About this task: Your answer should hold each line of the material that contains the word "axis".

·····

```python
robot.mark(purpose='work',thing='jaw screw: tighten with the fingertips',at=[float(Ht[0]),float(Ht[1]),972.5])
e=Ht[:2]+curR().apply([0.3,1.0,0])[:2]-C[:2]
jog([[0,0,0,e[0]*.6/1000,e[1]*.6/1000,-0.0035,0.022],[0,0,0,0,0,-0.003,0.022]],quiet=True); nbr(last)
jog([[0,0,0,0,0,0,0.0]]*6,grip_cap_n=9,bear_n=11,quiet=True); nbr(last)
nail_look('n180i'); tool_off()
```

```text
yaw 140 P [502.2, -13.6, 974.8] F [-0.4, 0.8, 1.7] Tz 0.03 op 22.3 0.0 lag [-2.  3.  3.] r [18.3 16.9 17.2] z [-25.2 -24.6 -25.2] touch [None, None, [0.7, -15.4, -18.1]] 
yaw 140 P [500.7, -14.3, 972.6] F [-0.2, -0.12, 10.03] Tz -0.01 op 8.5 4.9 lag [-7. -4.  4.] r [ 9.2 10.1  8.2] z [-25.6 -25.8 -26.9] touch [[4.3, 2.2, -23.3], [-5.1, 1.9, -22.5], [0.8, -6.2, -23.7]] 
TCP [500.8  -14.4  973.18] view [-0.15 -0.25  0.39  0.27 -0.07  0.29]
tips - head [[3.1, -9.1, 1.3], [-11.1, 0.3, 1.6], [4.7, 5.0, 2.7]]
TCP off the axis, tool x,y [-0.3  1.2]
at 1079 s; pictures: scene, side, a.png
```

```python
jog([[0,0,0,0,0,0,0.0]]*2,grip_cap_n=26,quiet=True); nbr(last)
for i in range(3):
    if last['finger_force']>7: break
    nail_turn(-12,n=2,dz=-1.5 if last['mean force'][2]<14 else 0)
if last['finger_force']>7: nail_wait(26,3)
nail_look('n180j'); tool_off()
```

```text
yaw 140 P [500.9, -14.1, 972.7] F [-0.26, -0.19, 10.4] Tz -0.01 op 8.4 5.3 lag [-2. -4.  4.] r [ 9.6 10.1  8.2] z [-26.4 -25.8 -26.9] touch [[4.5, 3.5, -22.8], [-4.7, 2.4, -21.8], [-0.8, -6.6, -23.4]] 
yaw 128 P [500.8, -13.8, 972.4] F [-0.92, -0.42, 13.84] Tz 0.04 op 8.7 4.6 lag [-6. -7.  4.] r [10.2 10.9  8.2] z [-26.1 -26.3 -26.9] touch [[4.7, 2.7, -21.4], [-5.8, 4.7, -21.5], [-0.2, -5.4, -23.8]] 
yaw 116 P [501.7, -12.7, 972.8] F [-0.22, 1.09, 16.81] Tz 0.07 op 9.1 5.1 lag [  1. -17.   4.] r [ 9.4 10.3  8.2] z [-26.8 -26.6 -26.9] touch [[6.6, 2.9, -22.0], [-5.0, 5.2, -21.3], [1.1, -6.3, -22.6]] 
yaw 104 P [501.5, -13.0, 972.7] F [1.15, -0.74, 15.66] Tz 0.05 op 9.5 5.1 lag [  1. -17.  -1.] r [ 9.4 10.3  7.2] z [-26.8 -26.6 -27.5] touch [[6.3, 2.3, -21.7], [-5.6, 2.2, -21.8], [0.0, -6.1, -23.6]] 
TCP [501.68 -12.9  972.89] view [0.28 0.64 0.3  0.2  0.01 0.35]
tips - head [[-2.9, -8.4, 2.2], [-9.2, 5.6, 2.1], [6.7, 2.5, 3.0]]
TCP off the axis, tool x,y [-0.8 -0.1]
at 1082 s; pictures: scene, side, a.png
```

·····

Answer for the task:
TCP off the axis, tool x,y [-0.3  1.2]
TCP off the axis, tool x,y [-0.8 -0.1]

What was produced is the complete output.